3.1. For $k$ fixed, explain why the distribution of $T$ knowing $X = k$ is a binomial distribution and deduce the expression of $ p(X = k|H = a)$.
3.2 For $(a,n) \in \mathbb{N}^2$, compute $p(X = k, H = a)$.
3.3 Deduce the law of $H$ and its expected value.
3.4 Without computation, determine the law $T$.
3.5 Prove that $H$ and $T$ are independents.
EDIT
After the help of David K, I decided to edit the post and write the answers of the questions I have been stuck with.
3.2. Computing $p(H = a, X = k)$ :
We know that:
$ p(H = a| X = k) = \frac{p(H = a, X = k)}{p(X = k)} $
$X$ follows a Poission distribution of parameter $\lambda$, we also know that the number of heads from $k$ flips is a binaomial random variable, so we will have:
$$
\begin{align} p(H = a, X = k) & = p(X = k). p(H = a| X = k) \\
& = \frac{\lambda^k}{k!}e^{-\lambda}C^{a}_k p^k (1-p)^{k – a}
\end{align}
$$
3.3. Applying the result of question 1, we get:
$$p(H = a) = \frac{(q\lambda)^{a}}{a!}e^{-q\lambda} $$
$H$ follows a Poisson distribution of parameter $(q\lambda)$, its expected value is $(q\lambda)$.

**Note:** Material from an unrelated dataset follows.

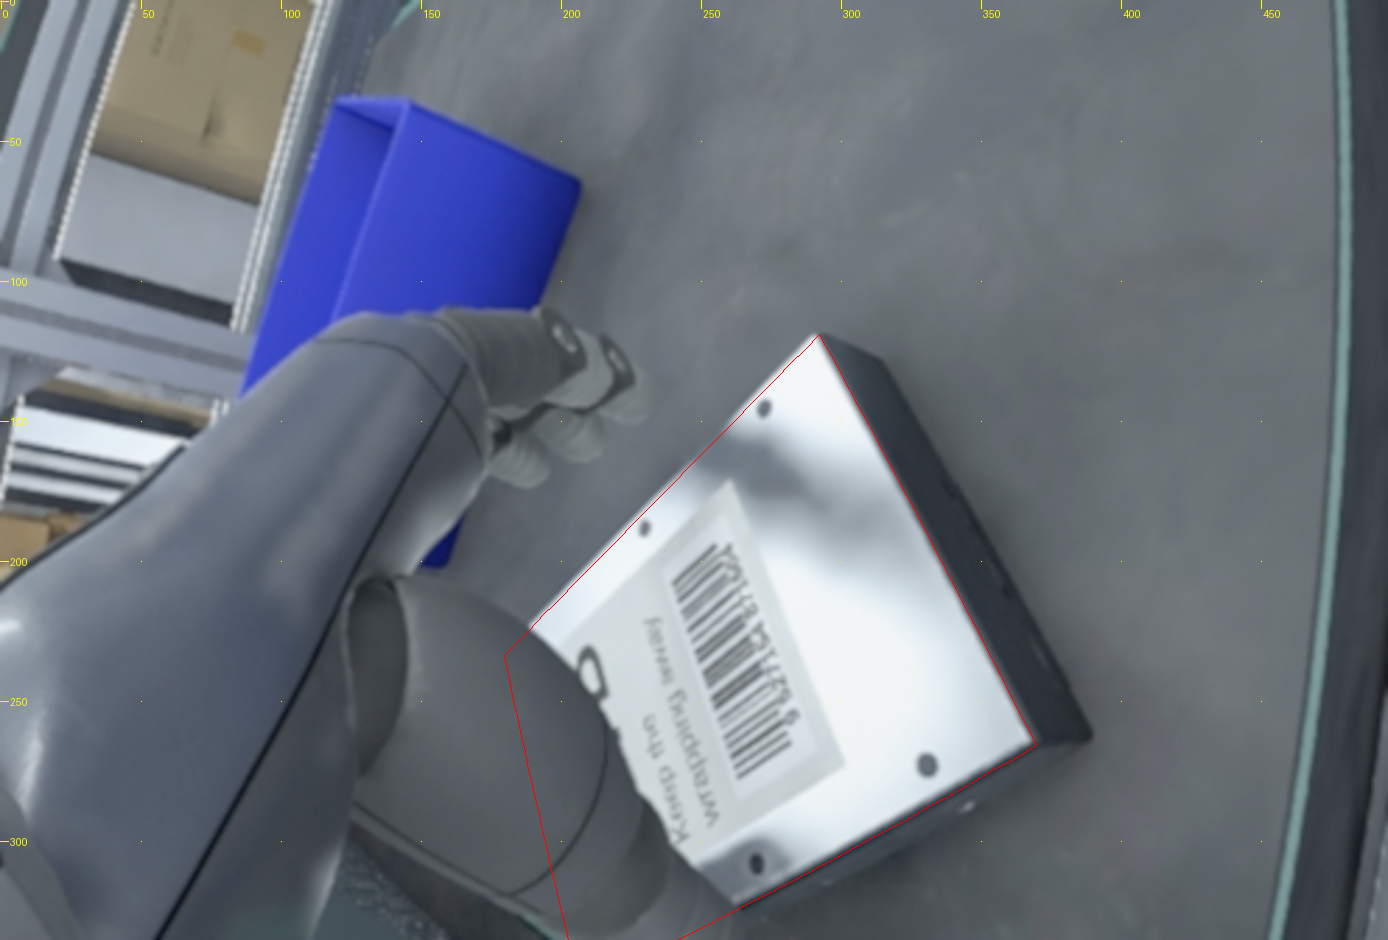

3.4. T is the number of tails from $k$ flips, it is also a binomial distribution, applying the result of question 1 again, with the probability of $T$ is $p$, we get :
$$ p(T = b) = \frac{(p\lambda)^{b}}{b!}e^{-p\lambda} $$
3.5. $H$ and $T$ are independents:
$$
\begin{align}
p(H = a, T = b) & = p(H = a, X = a + b) \\
& = p(H = a| X = a + b).p(X = a + b) \\
& = C^{a}_{a+b} p^a (1-p)^{a+b-a}. \frac{\lambda^{a+b}}{(a+b)!}e^{-\lambda} \\
& = \frac{(a + b)!}{a! b!} p^a q^b \frac{\lambda^a \lambda^b}{(a+b)!} e^{-\lambda( p + q )} \\
& = \frac{(q\lambda)^a}{a!} e^{- q\lambda} . \frac{(p\lambda)^b}{b!} e^{- p\lambda} \\
& = p(H = a).p(T = b)
\end{align}
$$
Best Answer
For 3.2, you are asked to find $P(X=k, H=a),$ not $P(X=a,H=a).$ I think if you account for the $k$ and $a$ more carefully you will get a different answer than currently shown at the time I write this.

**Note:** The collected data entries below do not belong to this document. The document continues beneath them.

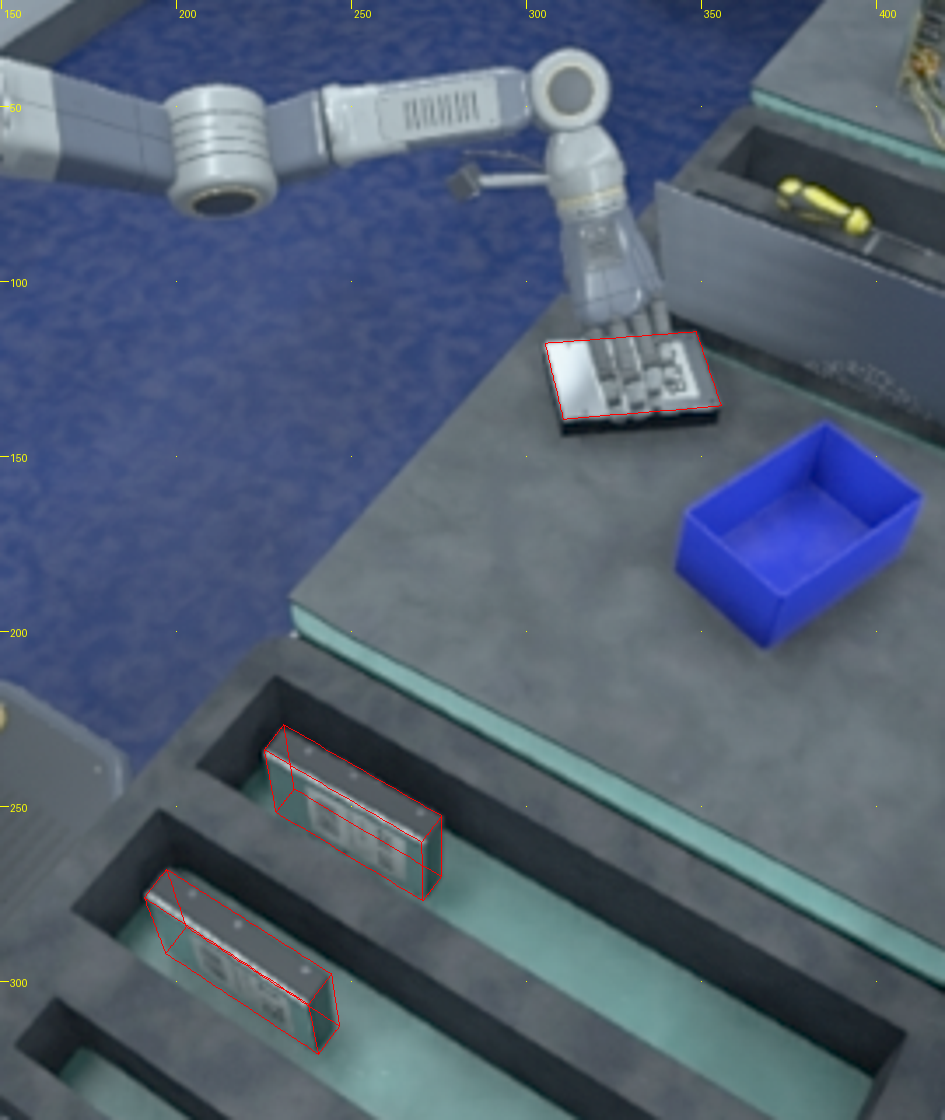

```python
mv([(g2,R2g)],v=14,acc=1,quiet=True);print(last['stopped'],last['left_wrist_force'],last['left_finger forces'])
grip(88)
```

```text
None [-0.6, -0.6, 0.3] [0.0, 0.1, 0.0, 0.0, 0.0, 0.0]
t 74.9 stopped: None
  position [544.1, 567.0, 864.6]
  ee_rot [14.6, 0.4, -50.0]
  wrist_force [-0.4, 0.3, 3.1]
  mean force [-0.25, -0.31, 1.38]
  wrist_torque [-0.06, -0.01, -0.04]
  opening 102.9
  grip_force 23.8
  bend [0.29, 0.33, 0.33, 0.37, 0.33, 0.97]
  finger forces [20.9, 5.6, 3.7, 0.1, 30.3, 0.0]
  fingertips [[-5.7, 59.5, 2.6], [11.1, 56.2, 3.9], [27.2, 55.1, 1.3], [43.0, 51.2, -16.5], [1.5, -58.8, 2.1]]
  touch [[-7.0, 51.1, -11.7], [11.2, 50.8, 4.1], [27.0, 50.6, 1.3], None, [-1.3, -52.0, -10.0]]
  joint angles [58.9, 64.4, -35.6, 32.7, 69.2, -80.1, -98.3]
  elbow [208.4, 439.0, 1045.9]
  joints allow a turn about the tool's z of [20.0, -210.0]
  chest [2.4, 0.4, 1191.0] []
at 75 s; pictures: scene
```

For 3.3, it is true that you can apply the result of problem 1, but for $X$ the parameter of the Poisson distribution is $\lambda$ instead of $m$ (it looks like you understood--or guessed--that part correctly) and when $X=n$ then $H$ has a binomial distribution with parameters $n,p$ -- the same statement that is made about $Y$ in problem 1. So you are correct to substitute $\lambda$ for $m,$ but you should not substitute anything for $p$ (or to be pedantic, you should substitute the variable named $p$ from problem 3 for the variable named $p$ in the problem 1, but the effect on the notation is the same).

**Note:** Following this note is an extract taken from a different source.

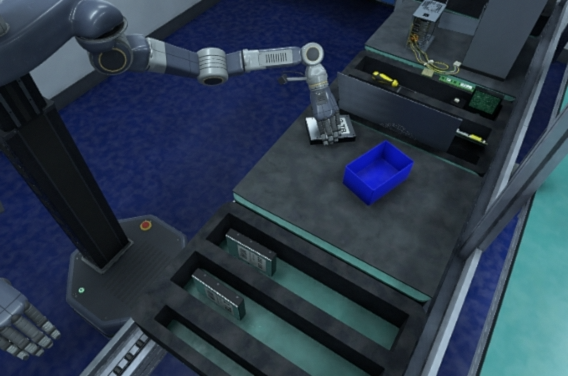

Also for 3.3, you can either write $P(H=k)$ so you are using the variable $k$ in the exact same way as in problem 1, or you can write $P(H=a)$ and substitute $a$ where $k$ was used in problem 1. Or you can use some other variable instead of either $k$ or $a$, as long as you don't write $P(H=\lambda)$ or $P(H=p)$ (since in those cases you would be using one name for two different things).
For 3.4, think! Is it possible that $H$ and $T$ are the same, and that $H=a$ and $T=a$? Is it possible that neither $H$ nor $T$ is equal to $a$, for example $H=a-1$ and $T=a+1$? Then by what logic can you possible say that $P(T=a) = 1 - P(H=a)$?
For 3.5, you have the wrong notation. $P(H.T)$ doesn't mean anything. What you want to show is $$ P(H = a, T = b) = P(H=a) P(T=b). $$
The event $H=a, T=b$ is exactly the same event as $X=a+b, H=a.$ So if you have found the correct formulas for $P(X=k,H=a),$ for $P(H=a),$ and for $P(T=b),$ this part of the question almost answers itself.